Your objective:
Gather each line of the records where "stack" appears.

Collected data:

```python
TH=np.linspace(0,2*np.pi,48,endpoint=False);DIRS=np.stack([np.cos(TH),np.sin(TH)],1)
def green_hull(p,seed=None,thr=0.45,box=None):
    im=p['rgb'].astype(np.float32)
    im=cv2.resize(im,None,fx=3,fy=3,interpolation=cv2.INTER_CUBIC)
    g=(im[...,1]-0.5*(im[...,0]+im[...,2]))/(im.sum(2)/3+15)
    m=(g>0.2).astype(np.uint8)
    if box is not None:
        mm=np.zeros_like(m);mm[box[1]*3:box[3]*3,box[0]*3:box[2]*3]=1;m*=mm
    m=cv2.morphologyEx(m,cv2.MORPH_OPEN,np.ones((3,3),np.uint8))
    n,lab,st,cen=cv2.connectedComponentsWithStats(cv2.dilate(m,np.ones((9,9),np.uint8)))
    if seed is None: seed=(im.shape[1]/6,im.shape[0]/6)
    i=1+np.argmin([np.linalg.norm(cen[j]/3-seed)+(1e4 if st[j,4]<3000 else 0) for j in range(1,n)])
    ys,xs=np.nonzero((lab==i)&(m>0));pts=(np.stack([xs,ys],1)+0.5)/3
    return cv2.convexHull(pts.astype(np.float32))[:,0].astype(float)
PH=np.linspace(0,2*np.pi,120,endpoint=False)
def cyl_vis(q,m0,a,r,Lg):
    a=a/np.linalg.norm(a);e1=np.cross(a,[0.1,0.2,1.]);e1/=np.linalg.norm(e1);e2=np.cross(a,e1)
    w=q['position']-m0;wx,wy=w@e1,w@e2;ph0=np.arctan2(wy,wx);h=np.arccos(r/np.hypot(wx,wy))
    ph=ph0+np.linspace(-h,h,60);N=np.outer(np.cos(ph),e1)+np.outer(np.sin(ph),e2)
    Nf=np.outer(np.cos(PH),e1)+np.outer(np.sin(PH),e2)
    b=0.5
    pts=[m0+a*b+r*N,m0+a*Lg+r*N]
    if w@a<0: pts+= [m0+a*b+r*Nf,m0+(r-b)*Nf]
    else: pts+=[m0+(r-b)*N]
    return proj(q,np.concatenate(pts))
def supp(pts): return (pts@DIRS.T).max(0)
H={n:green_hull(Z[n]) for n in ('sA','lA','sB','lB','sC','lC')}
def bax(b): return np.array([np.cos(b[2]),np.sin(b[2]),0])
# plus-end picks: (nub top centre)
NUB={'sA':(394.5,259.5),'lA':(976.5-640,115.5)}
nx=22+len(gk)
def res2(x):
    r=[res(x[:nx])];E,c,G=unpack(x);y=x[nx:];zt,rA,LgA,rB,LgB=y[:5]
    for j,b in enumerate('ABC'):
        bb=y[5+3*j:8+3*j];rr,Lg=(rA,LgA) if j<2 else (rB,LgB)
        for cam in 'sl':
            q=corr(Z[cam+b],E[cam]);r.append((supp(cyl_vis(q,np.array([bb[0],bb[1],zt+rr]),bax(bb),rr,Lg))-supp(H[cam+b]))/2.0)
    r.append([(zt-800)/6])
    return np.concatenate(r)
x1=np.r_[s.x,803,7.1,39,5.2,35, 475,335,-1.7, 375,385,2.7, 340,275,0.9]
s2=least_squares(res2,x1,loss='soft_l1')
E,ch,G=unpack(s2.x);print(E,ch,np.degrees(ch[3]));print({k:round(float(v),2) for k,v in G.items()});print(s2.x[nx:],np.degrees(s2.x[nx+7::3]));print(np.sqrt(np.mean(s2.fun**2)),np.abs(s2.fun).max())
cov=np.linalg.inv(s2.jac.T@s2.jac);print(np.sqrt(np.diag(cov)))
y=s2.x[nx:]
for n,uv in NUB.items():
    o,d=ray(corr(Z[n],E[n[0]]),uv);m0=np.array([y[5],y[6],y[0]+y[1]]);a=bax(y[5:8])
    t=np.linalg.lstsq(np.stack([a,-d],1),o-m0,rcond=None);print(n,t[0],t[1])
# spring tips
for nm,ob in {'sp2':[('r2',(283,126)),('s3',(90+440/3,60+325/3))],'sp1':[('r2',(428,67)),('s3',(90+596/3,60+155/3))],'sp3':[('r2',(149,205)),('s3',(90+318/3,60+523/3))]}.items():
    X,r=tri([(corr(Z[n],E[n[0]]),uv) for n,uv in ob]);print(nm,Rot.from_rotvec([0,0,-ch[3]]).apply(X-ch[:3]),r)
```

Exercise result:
TH=np.linspace(0,2*np.pi,48,endpoint=False);DIRS=np.stack([np.cos(TH),np.sin(TH)],1)
    ys,xs=np.nonzero((lab==i)&(m>0));pts=(np.stack([xs,ys],1)+0.5)/3
    t=np.linalg.lstsq(np.stack([a,-d],1),o-m0,rcond=None);print(n,t[0],t[1])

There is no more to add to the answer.